Please excuse me for reviving such an old thread, but I was reading this in the archives and made a few quick physics calculations based on the weight reductions made to the pistons, and I came up with some numbers that are surprising enough that I thought it was worthy to post. The numbers were so surprising actually, that I think I could have made a mistake and wanted some second opinions.

 

So here goes for the calculations:

 

Lets assume you have an L28 crank spinning 6000 RPM. That correlates to a maximum piston speed of 24.8 m/s. I used the equation v=rw, with one rotation being 2pi radians, r is half the stroke so 39.5 mm (0.0395 m).

 

(6000 Rot/min)*(2pi rad/rot)*(1 min/60 s) = 628 rad/sec = w

 

v = rw = (0.0395 meters/rad)*(628 rad/sec) = 24.8 meters/sec

 

By removing 150 grams (0.150 kg) from the pistons, and using the kinetic energy equation KE=1/2mv^2, the kinetic energy of a piston at 6000 RPM (24.8 m/s) is REDUCED by 46.13 Joules (J).

 

(1/2)*(0.150 kg)*(24.8 m/s)^2 = 46.13 J

 

The piston decellerates from full speed to a complete stop at TDC. This repeats for BDC. So for each engine rotation, the piston loses all of its kinetic energy two times. So in this case, the DIFFERENCE IN ENERGY CONSUMED by accelerating the pistons after weight reduction is 2*46.13 J = 92.26 J. At 6000 RPM, this happens 100 times per second, and with 6 pistons this leads to:

 

(92.26 J/rotation)*(100 rotations/second)*(6) = 55,356 J/s = 55,356 Watts

 

1 HP = 746 Watts, so:

 

(55,356 Watts)*(1 HP/746 Watts) = 74.20 HP ?!?!

 

Basically this is saying that the power required to accelerate 150 grams from rest to 24.8 m/s...repeated 200 times per second...and multiplying this times 6 for each piston...is equal to 74.20 HP. Thats the DIFFERENCE in power required at 6000 RPM after removing 150 grams from each piston.

 

Can this number be accurate?

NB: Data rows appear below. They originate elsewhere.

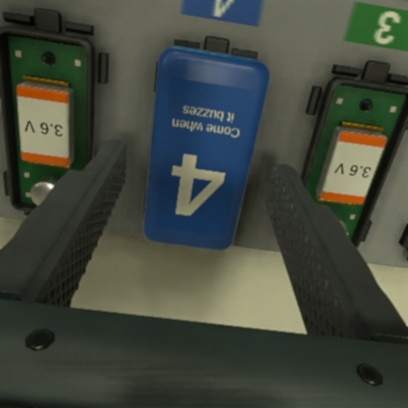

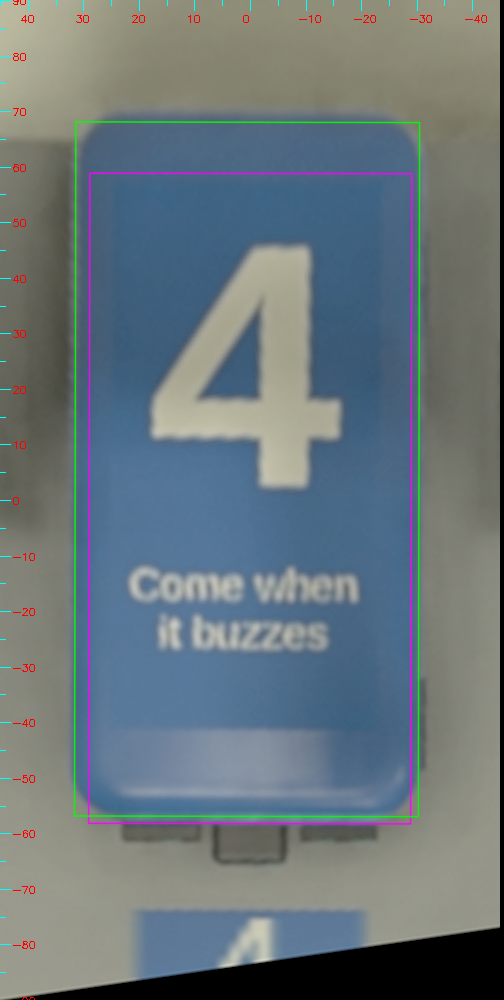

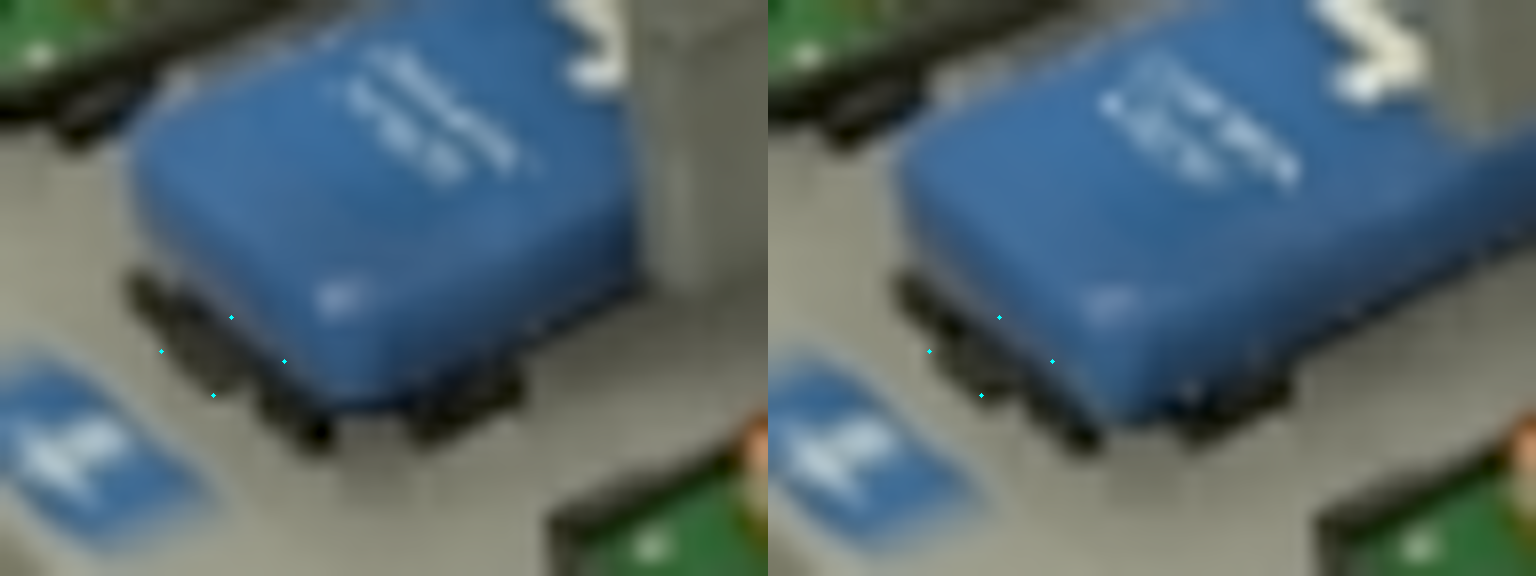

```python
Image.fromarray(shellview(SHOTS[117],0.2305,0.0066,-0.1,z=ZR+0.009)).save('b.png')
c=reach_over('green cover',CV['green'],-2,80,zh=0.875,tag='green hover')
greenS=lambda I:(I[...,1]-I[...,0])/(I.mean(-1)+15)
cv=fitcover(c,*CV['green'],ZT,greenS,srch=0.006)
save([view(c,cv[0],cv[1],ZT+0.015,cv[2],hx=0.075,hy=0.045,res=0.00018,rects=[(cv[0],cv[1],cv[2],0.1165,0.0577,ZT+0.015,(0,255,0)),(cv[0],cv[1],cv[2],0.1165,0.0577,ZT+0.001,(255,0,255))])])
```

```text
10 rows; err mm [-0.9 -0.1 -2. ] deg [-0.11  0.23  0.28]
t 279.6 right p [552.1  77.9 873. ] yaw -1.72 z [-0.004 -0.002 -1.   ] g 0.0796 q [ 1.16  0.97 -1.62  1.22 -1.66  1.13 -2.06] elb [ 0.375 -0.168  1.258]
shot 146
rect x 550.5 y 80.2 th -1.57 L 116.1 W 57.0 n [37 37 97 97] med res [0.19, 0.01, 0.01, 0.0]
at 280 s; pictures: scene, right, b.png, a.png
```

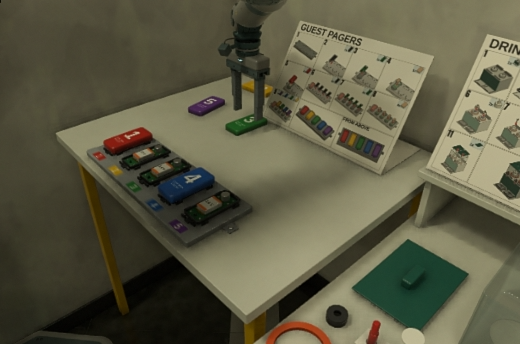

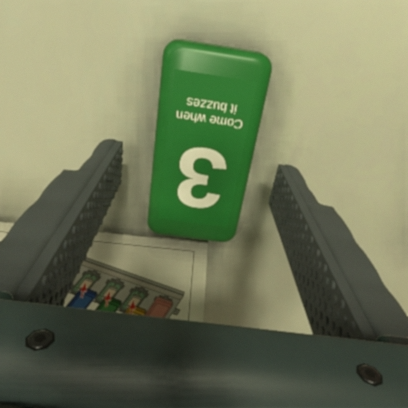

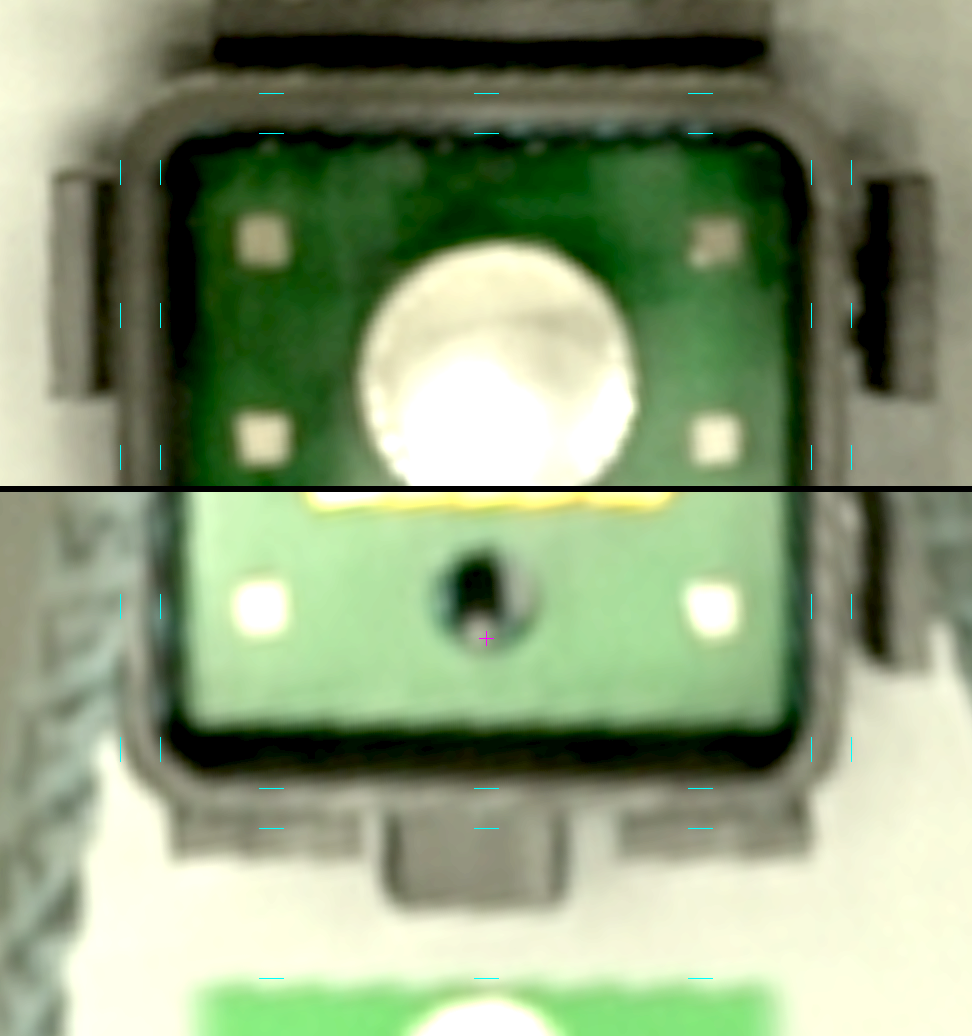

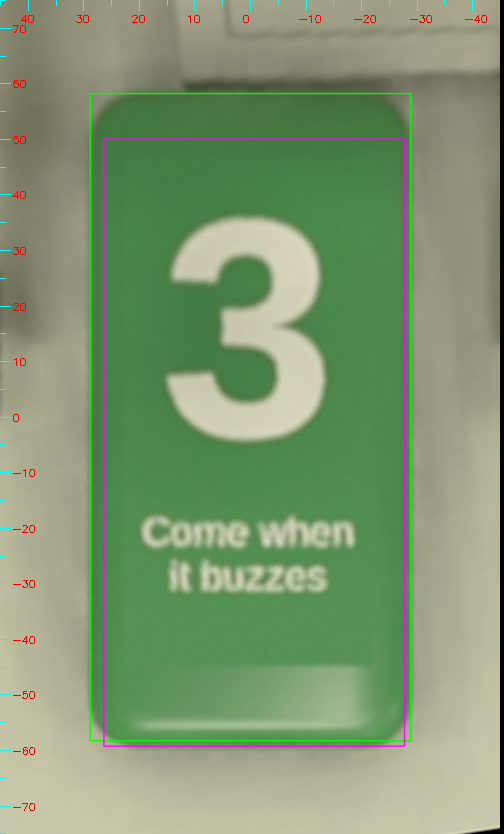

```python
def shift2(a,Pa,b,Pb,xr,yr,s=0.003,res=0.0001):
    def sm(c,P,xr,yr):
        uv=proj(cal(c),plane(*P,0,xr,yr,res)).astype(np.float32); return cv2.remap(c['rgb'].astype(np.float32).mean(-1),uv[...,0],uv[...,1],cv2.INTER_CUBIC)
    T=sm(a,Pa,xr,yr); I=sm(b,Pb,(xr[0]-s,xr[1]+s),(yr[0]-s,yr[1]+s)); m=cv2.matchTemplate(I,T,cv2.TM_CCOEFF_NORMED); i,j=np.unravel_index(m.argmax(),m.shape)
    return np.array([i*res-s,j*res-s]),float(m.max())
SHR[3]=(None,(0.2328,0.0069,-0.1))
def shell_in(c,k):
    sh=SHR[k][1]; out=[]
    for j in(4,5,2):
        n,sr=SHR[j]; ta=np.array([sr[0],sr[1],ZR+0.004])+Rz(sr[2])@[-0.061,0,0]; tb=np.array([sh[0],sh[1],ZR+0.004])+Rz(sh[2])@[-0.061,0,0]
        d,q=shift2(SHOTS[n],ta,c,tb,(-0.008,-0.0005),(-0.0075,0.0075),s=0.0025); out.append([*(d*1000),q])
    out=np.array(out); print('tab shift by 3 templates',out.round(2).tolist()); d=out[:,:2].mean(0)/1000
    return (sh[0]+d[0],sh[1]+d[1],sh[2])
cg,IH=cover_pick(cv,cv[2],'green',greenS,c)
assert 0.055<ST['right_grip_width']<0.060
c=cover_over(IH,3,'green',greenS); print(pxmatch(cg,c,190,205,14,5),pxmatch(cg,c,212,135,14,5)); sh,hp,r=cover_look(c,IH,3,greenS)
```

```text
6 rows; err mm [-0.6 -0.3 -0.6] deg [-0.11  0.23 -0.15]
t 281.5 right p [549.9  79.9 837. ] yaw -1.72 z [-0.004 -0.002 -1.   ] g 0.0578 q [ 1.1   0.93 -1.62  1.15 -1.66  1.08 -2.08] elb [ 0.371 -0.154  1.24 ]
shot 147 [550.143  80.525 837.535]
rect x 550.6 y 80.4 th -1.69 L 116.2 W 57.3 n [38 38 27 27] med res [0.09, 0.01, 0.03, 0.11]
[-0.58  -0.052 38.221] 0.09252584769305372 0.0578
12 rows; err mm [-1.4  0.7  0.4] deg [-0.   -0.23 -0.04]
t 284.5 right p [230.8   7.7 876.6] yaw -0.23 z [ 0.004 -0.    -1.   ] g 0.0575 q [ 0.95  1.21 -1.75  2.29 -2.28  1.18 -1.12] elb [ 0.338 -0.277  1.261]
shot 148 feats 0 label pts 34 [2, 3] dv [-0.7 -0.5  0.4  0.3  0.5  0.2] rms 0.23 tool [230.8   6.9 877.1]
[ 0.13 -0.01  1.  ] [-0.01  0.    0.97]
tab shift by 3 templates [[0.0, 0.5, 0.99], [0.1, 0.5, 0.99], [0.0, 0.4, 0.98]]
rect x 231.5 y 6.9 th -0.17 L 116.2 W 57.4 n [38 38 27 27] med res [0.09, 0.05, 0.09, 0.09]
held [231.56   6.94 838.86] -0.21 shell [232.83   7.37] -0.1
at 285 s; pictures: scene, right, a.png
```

Judging by gut instinct, 74 HP just seems like A LOT of power saved by lightening the pistons by that much.

 

Is reducing the reciprocating mass really that important for building high performance engines? If somebody can see a mistake I made...please point it out. But if this is actually true...all I can say is thats FRIGGIN SWEET!!!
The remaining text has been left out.